Enfin, reztez vigilants sur la qualité de votre backlog ! Ne créez plus de tickets sans description dont « on verra le contenu plus tard », supprimez les tickets qui deviennent trop vieux et challengez-les régulièrement. Enfin, chacun est libre d’ajouter des tickets techniques, du développeur le plus junior au lead, car une bonne idée ou une piste pertinente peut venir de n’importe qui et être challengée lors du refinement. En revanche, le backlog technique ne doit pas se transformer en une accumulation de réflexions partielles ou non abouties.
Étape bonus : la spécialisation
Reste une problématique qui peut se présenter : la démultiplication des compétences nécessaires pour faire évoluer un projet. En effet, les projets nécessitent de plus en plus de compétences spécialisées : observabilité, UX, sécurité, performance, etc. Cela ne s’improvise pas (ou peu), et il peut être compliqué pour une même personne d’exceller dans chacun de ces domaines.
Pour améliorer cela, et si la taille de l’équipe le permet, chaque développeur peut se « spécialiser » sur un ou plusieurs thèmes pour lesquels il a une affinité. Là encore, cette approche renforce la responsabilisation : chaque thème est porté par une petite « sous-équipe » de développeurs, encouragés à se former et à approfondir le sujet. La spécialisation se fait ainsi naturellement, sans se disperser parmi la multitude de thèmes que peut contenir un backlog technique.
Conclusion
En conclusion, réorganiser son backlog technique ne relève pas d’un grand chantier, mais plutôt de quelques principes clairs et bien appliqués. Si vous ne deviez retenir que 3 choses :
1. Séparez clairement les backlogs (fonctionnel et technique) et appuyez-vous sur un système efficace de labels ou de thématiques (sécurité, performance, UX, etc.) pour améliorer la lisibilité et la priorisation.

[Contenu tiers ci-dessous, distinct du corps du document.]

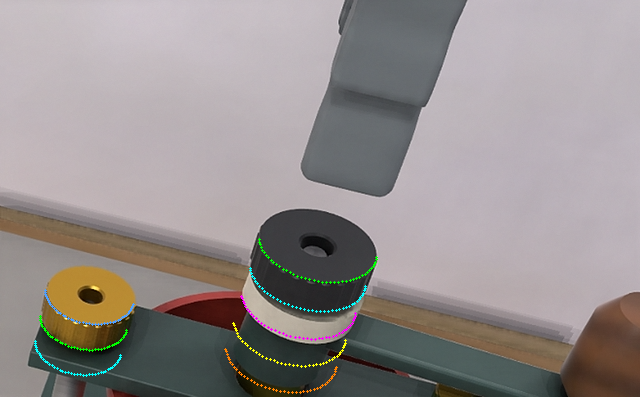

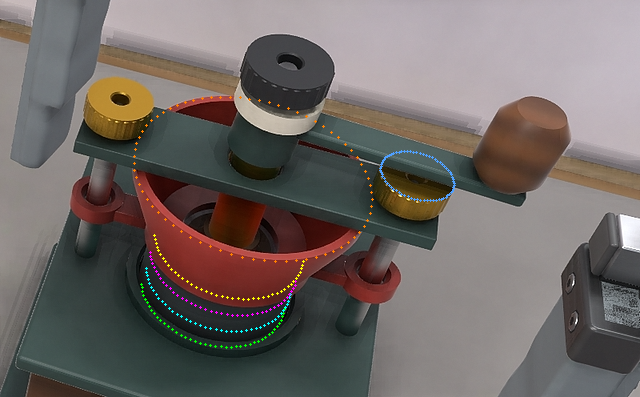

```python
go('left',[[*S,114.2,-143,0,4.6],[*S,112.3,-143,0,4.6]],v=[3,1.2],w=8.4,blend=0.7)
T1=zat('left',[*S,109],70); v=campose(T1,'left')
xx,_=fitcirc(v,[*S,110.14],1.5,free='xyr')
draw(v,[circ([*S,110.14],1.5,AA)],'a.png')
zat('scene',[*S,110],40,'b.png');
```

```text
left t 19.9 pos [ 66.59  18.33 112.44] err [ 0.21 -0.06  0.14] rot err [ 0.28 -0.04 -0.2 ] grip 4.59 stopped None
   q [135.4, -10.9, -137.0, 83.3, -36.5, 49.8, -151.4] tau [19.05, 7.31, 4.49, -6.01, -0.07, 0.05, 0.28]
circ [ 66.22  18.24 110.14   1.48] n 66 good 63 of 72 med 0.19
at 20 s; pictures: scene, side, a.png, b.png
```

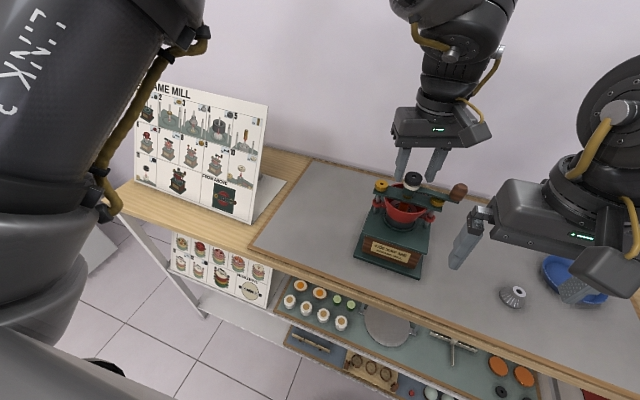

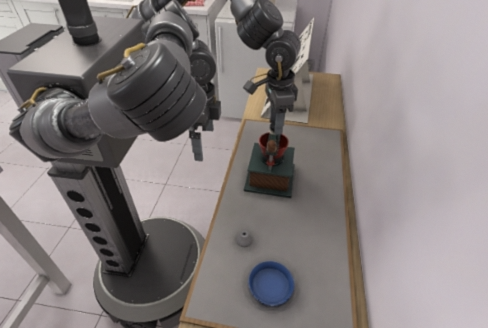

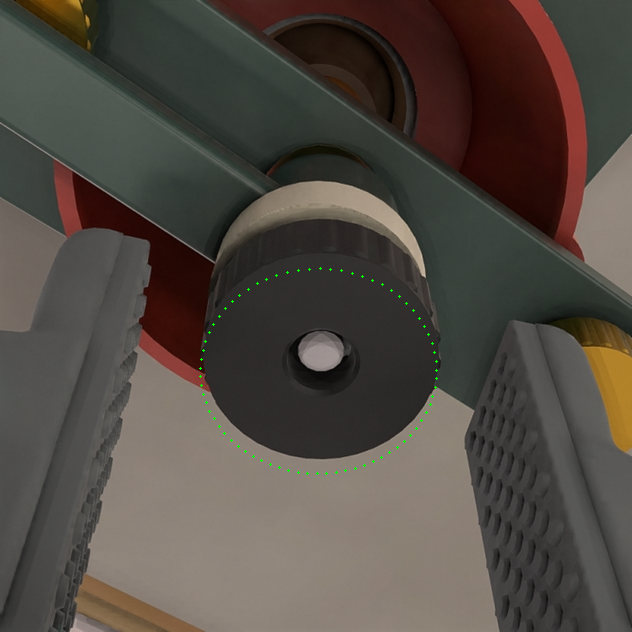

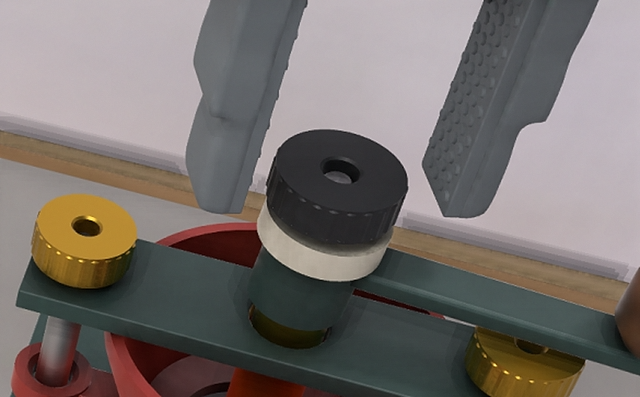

2. Responsabilisez l’équipe sur quelques règles simples lors de la rédaction d’un ticket (titre clair, description explicite, deadline).
3. Donnez du sens aux tickets techniques en les reliant à des indicateurs concrets (SLO, score de sécurité, métriques de performance…), afin de mesurer leur impact et de les inscrire dans une logique d’amélioration continue.